Businesses returning to normalcy as fuel supply stabilizes in Malawi

Business is fast returning to normalcy in Lilongwe and strategic trading centres across Malawi following stability and constant supply of fuel in service stations.

The scarcity of the precious liquid negatively impacted businesses as owners could not move their goods and services from one point to the next. Drivers spent hours, and sometimes overnight, or to have their turn to refuel their vehicles.

The problem was worse in central and northern Malawi where many pump stations ran dry for weeks.

MPs inspecting National Oil Company fuel tanks in Lilongwe

Unscrupulous vendors, too, took advantage of the situation to make a killing. They bought fuel in jerry cans, which they sold at a K3,000 per litre.

The development prompted President Dr. Lazarus Chakwera to order the Reserve Bank of Malawi (RBM) to prioritize buying fuel in any foreign currency the country can secure to deal with a fuel shortage.

Before his departure for the UNGA Summit in New York, US, Chakwera assured Malawians that his government is taking steps to improve the fuel supply.

“I know that the current shortage of fuel is adversely affecting manufacturing, businesses, work, and domestic life, and I want to assure you that we are seized of this matter to ensure that there is product in the service stations in the short term, while we work on the long-term forex issues that are at the root of this problem,” he said.

Recently, Petroleum Importers Limited told reporters that it is struggling to bring in fuel because it lacks the $22 million in foreign currency required each month.

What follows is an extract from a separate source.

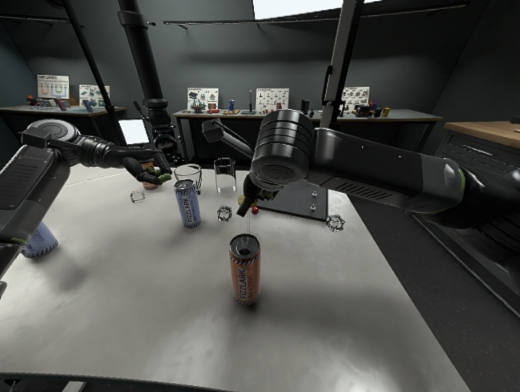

But Chakwera said the government is working with banks to acquire the needed funds.

“So, as we speak, we have therefore already secured $28 million dollars from local banks for this purpose, and we are in pursuit of another $50 million dollar facility for the same, on top of instructions the Reserve Bank has received to prioritize fuel procurement in the allocation of any forex we secure.”

The president said imports have resumed and the country is tapping its reserves.

“So, as we speak, we have over 6 million litres being brought into the country, while at the same time we have doubled the daily distribution of the product we already have in our reserves to ease the burden.”

Meanwhile, motorists have expressed happiness at stability in fuel supply.

“We no longer spend time queuing to refuel now. And this is a great relief for us because businesses will resume to work as normal now,” said Saidi Amadu – a taxi driver who operates between City Centre and Kanengo.